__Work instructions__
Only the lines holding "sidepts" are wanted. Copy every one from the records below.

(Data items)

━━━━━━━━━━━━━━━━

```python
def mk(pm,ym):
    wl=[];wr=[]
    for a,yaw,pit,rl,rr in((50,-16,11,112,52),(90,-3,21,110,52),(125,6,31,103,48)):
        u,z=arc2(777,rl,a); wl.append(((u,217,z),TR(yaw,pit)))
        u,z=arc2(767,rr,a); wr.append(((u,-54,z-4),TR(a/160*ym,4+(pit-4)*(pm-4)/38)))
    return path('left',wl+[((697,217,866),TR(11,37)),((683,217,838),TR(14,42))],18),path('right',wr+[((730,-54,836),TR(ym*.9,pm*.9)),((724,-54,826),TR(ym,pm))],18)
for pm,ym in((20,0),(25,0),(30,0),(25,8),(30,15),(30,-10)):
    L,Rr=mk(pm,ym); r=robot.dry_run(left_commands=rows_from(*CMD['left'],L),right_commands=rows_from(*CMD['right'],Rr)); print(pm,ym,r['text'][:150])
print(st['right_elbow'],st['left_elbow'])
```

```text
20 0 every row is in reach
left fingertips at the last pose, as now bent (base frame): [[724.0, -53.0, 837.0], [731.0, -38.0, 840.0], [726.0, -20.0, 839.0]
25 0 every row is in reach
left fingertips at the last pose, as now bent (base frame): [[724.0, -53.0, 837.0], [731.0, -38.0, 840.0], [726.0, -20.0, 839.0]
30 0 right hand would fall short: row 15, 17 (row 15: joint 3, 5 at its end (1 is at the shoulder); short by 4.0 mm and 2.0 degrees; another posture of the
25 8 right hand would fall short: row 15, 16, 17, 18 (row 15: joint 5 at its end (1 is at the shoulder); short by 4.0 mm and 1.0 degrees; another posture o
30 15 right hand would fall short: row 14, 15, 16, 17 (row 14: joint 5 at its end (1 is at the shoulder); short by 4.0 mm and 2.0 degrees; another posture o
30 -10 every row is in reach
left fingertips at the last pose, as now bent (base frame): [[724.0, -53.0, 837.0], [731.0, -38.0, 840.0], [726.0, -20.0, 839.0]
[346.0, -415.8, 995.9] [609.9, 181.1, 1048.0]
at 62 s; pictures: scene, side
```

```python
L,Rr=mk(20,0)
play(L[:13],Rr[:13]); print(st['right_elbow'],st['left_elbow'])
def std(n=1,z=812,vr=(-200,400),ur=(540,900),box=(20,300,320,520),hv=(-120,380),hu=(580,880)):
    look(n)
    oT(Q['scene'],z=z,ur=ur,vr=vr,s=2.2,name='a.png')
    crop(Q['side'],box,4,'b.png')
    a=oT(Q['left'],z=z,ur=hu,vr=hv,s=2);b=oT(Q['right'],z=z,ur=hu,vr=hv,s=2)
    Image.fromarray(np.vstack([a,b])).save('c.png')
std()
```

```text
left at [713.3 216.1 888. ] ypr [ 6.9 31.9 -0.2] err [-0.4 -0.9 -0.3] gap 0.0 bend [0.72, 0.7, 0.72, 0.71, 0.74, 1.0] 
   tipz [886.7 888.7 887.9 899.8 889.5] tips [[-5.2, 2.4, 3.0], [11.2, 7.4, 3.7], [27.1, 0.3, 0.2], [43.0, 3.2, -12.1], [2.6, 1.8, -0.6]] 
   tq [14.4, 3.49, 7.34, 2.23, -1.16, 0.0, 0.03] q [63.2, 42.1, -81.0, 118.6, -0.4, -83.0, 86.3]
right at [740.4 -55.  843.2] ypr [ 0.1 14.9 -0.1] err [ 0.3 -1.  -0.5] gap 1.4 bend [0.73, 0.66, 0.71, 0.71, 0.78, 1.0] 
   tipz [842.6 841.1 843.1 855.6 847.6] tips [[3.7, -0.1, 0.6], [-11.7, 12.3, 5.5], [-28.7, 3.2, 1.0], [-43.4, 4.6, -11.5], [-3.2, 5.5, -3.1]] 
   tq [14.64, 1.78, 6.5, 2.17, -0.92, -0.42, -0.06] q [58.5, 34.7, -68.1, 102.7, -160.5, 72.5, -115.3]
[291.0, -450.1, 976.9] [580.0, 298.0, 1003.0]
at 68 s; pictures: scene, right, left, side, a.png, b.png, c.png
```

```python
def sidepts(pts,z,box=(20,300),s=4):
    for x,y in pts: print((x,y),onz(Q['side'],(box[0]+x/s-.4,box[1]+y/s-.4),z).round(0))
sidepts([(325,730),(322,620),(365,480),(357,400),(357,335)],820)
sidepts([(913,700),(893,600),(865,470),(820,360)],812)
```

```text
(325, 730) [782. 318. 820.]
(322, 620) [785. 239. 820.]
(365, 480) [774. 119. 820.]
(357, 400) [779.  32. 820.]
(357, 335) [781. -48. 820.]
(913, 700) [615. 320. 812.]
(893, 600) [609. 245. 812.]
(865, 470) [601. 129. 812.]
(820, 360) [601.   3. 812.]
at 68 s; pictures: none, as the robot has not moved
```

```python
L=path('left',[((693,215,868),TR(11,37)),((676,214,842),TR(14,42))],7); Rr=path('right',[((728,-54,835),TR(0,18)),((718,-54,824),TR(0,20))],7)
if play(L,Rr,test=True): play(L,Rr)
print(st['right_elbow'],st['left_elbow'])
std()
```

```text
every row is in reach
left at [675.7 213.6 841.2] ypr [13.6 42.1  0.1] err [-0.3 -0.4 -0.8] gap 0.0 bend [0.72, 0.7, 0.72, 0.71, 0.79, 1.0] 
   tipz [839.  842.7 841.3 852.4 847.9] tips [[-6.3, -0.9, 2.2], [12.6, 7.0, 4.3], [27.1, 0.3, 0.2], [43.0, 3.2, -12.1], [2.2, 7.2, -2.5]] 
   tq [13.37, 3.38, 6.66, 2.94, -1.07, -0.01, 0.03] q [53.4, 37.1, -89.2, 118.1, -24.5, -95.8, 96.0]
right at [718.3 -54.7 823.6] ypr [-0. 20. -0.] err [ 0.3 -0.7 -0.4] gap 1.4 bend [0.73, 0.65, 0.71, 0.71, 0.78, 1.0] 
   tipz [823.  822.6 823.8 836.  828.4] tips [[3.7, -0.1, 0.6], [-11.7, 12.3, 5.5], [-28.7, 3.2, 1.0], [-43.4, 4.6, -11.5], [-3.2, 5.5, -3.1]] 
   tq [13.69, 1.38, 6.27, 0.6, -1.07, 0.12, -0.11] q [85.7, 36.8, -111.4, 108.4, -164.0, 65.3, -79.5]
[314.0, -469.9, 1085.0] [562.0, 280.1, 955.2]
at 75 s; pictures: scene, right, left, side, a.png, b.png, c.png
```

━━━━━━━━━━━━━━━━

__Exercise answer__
def sidepts(pts,z,box=(20,300),s=4):
sidepts([(325,730),(322,620),(365,480),(357,400),(357,335)],820)
sidepts([(913,700),(893,600),(865,470),(820,360)],812)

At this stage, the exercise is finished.